Ho incontrato nuovi militanti, abbiamo discusso durante i cortei, abbiamo lottato assieme e sapevo che sarebbe arrivato il momento in cui anche gli apparati repressivi dello stato si sarebbero interessati a me. La mia bandierona rossa dal manico in acciaio c’era in tutti i cortei, svettava in molte foto di siti internet e quotidiani e ovviamente non è passata inosservata nemmeno allo sbirrume che controlla le piazze.

 

Sabato 26 febbraio, come ogni sabato, ho sparato un po’ di musica da casa mia prima di scendere in piazza. Da un po’ di mesi, la mia playlist partiva sempre allo stesso modo, con l’inno dell’Unione Sovietica, seguito tassativamente da quello della Germania democratica, prima di prendere direzioni diverse a seconda della fase politica e dell’umore del giorno: Hasta siempre comandante! e El pueblo unido, oppure Fischia il vento e Le chant de partisans, oppure ancora Here’s to you e Addio Lugano bella o, assai spesso, Holiday in the sun dei Sex Pistols e Holiday in Cambodia dei Dead Kennedys.

 

Una decina di minuti di socialità e musica politica prima di andare a gridare la mia rabbia in piazza, in una società di individui isolati che ormai condanna qualsiasi forma di lotta sociale.

 

Quel sabato era però un po’ speciale. Due giorni prima, la Russia aveva avviato l’intervento armato in Ucraina e l’atmosfera anti-russa era pesante. Quell’inno di unità e fratellanza, forza e amore, lotta e comunismo, anche se più attuale che mai, suonava dunque inevitabilmente provocatorio.

 

E lo era! Non lo rinnego affatto, anzi lo rivendico. La provocazione, la critica e la lotta sono le mie armi da sempre e non le depongo di certo per questioni di bon ton politico o in ossequio alle disposizioni governative.

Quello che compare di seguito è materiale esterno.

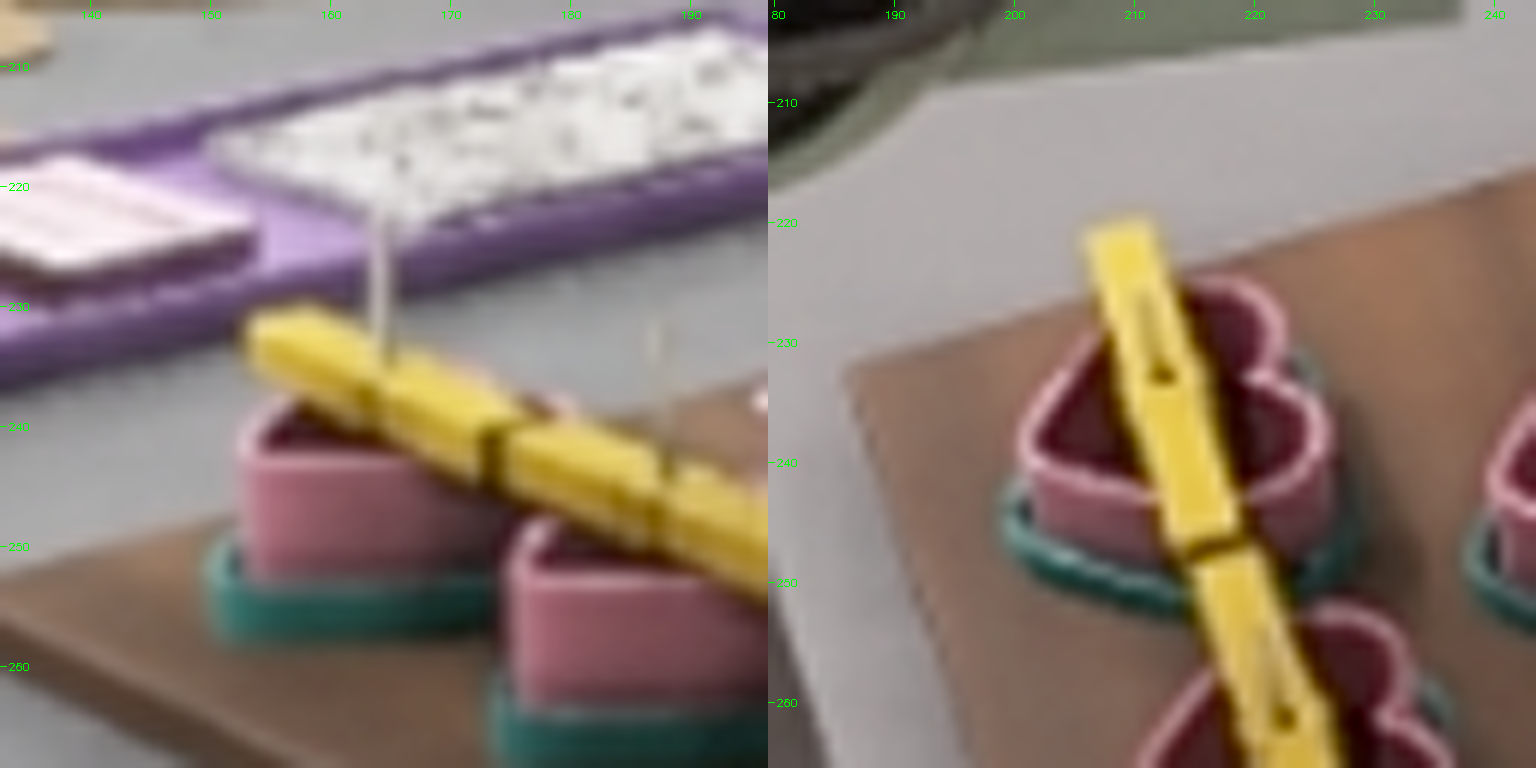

Le casse del mio stereo hanno dato tutto e il porto di Nizza ha tremato.

 

Da quelle parti passavano sei militari dell’Operazione Sentinella: i soldati in mimetica coi mitra da guerra che ormai pattugliano tante città in nome della lotta al terrorismo, quelli per intenderci che per mimetizzarsi tra la gente si vestono da Rambo e poi a ogni attentato se la battono a gambe levate. Qui a Nizza ne sappiamo qualcosa.

 

Avevano appena terminato una missione di ricognizione al porto e si dirigevano verso il luogo della nuova missione. Ma, a differenza di Ulisse, non seppero resistere al canto delle sirene.

 

Attratti dalle note dell’inno sovietico (identiche a quelle dell’inno russo anche se con testi decisamente diversi), notoriamente presagio di attentati terroristici, i soldati in missione hanno deciso di fermarsi sotto la mia finestra mentre sventolavo fiero la mia bandiera e salutavo a pugno chiuso la gente in strada.

 

Secondo la versione dei militari, a quel punto, senza ragione, li avrei insultati (un po’ come Putin, all’improvviso, ha attaccato l’Ucraina). Quello che ho visto io dalla finestra è invece che i militari si sono incazzati di brutto per il mio show e hanno cominciato a chiedere ai presenti in strada e nei locali della via informazioni sul mio conto.

 

Finiti l’inno e lo spettacolo, ho preso la bandiera e sono andato alla manifestazione, la quale si è svolta senza tensioni particolari. Alla fine del corteo, poco prima che si sciogliesse, ho avvolto la mia bandiera e mi sono avviato verso casa. Appena lontano dalla vista degli altri manifestanti, mi sono però venuti incontro dieci poliziotti e, in mezzo ai bambini che festeggiavano il Carnevale, nel pieno centro della città, mi hanno perquisito, ammanettato e arrestato.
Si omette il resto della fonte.